The Sister stiffened. She turned around toward him, seeming to study him with her penetrating eyes. But all she said was “What?”
Seldon felt uneasy. “It seems to me that in speaking of viruses and mutations, we’re talking about the natural, about phenomena that are subject to natural law. That leaves out of account the supernatural, doesn’t it? It leaves out that which is not subject to natural law and can, therefore, control natural law.”
She continued to stare at him, as though he had suddenly begun speaking some distant, unknown dialect of Galactic Standard. Again she said, in half a whisper this time, “Wharf.”
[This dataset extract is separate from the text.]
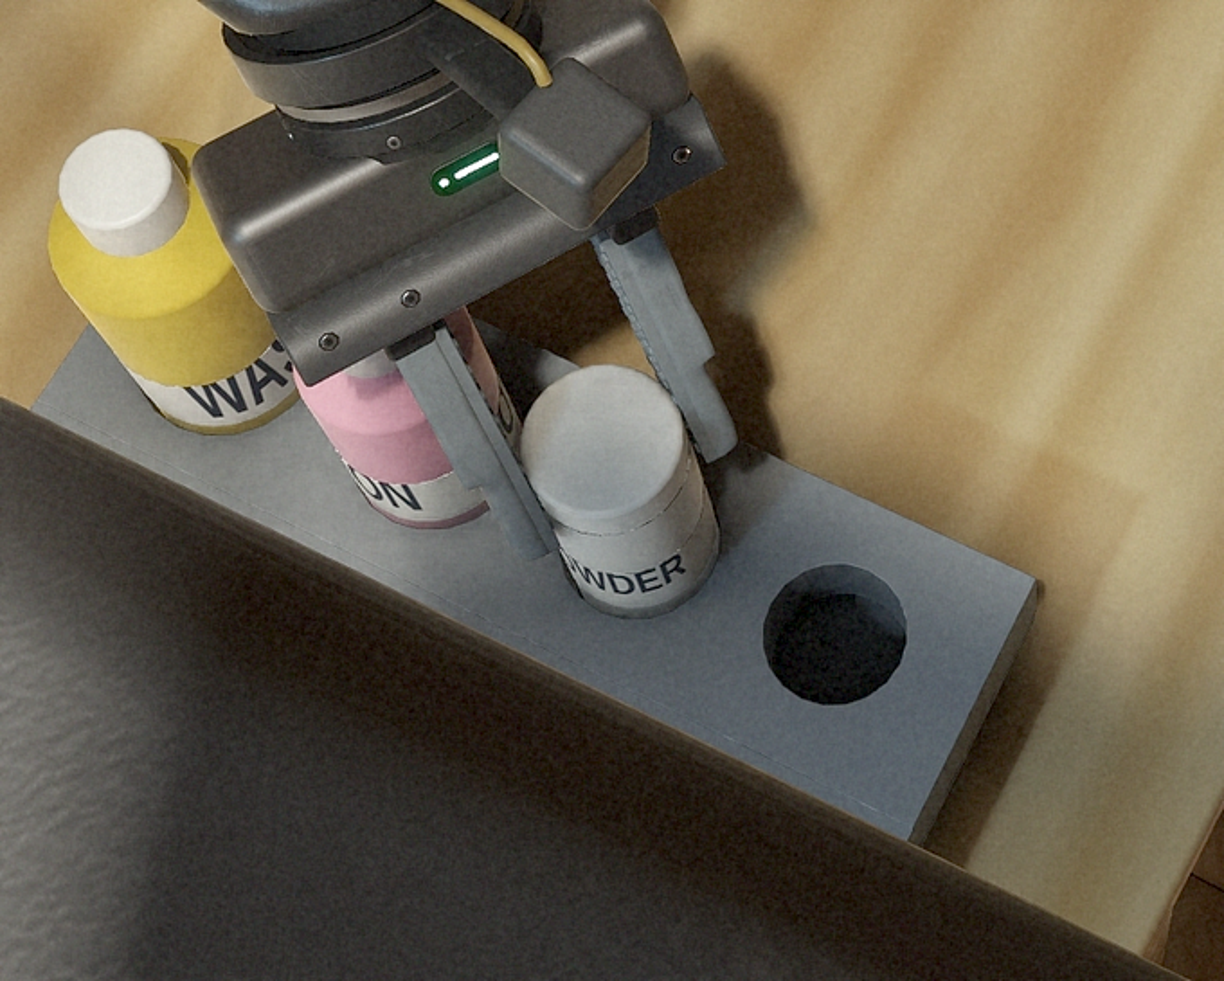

He continued, stumbling over unfamiliar words that half-embarrassed him. “You must appeal to some great essence, some great spirit, some… I don’t know what to call it.”
Raindrop Forty-Three said in a voice that rose into higher registers but remained low, “I thought so. I thought that was what you meant, but I couldn’t believe it. You’re accusing us of having religion. Why didn’t you say so? Why didn’t you use the word?”